Le reste des services contestés, à savoir tous les services des classes 35, 41 et 45, sont dissimilaires. L’identité ou la similitude des produits et services étant une condition nécessaire à l’application de l’article 8, paragraphe 1, sous b), EUTMR, l’opposition fondée sur cet article et visant ces services ne peut aboutir.
DÉPENS
Conformément à l’article 109, paragraphe 1, EUTMR, la partie qui succombe dans la procédure d’opposition supporte les taxes et les frais exposés par l’autre partie.

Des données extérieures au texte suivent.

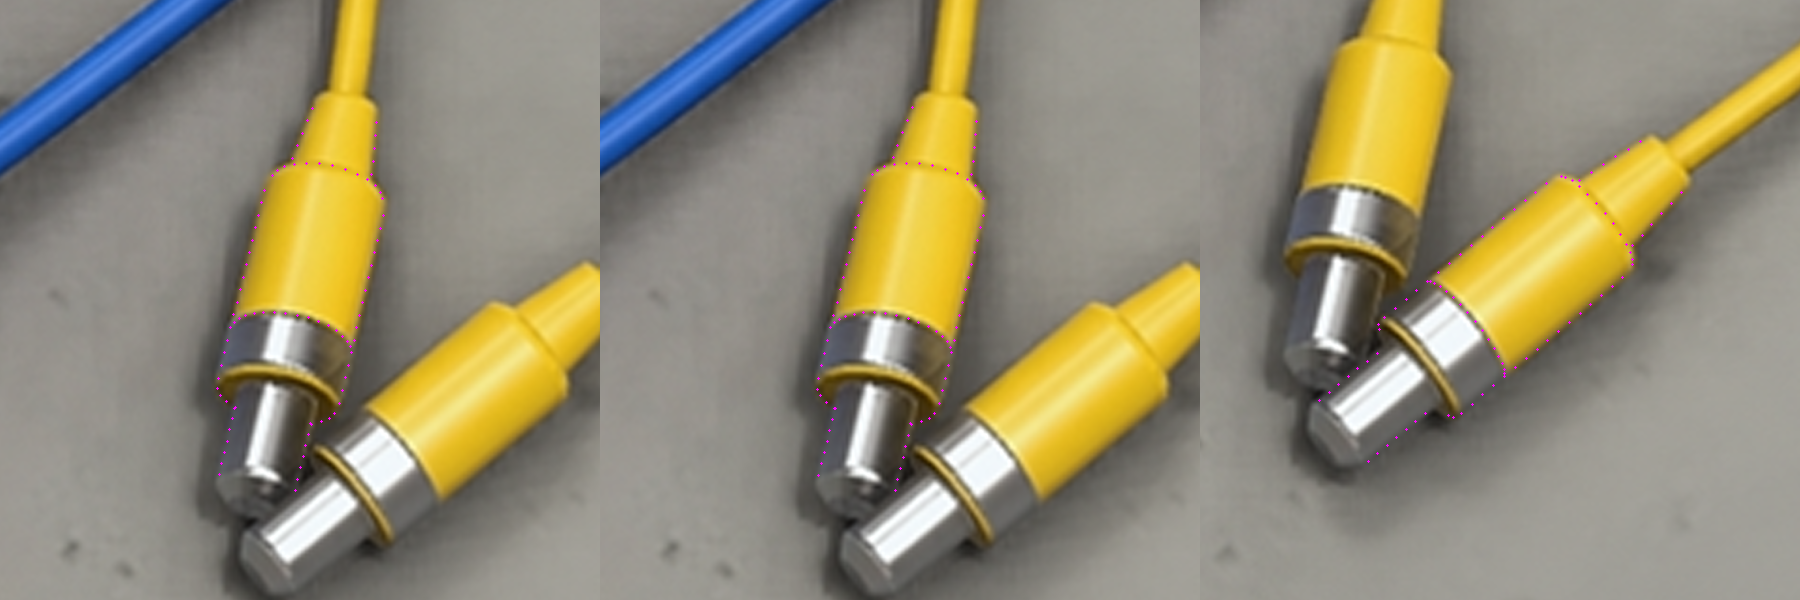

Conformément à l’article 109, paragraphe 3, EUTMR, lorsque chaque partie succombe sur certains chefs et obtient gain de cause sur d’autres, ou si l’équité l’exige, la division d’opposition statue sur une répartition différente des frais.
Étant donné que l’opposition n’est accueillie que pour certains des produits et services contestés, les deux parties ont succombé sur certains chefs et obtenu gain de cause sur d’autres. Par conséquent, chaque partie supporte ses propres dépens.
La division d’opposition
Décision sur opposition n° B 3 234 890 Page 16 sur 16
Oana-Alina STURZA Solveiga BIEZĀ Gabriele SPINA ALÌ
Conformément à l’article 67 du RMCUE, toute partie lésée par la présente décision a le droit de former un recours contre la présente décision. Conformément à l’article 68 du RMCUE, l’acte de recours doit être déposé par écrit auprès de l’Office dans un délai de deux mois à compter de la date de notification de la présente décision. Il doit être déposé dans la langue de la procédure dans laquelle la décision faisant l’objet du recours a été rendue. En outre, un mémoire exposant les motifs du recours doit être déposé dans un délai de quatre mois à compter de la même date. L’acte de recours n’est réputé déposé qu’après paiement de la taxe de recours de 720 EUR.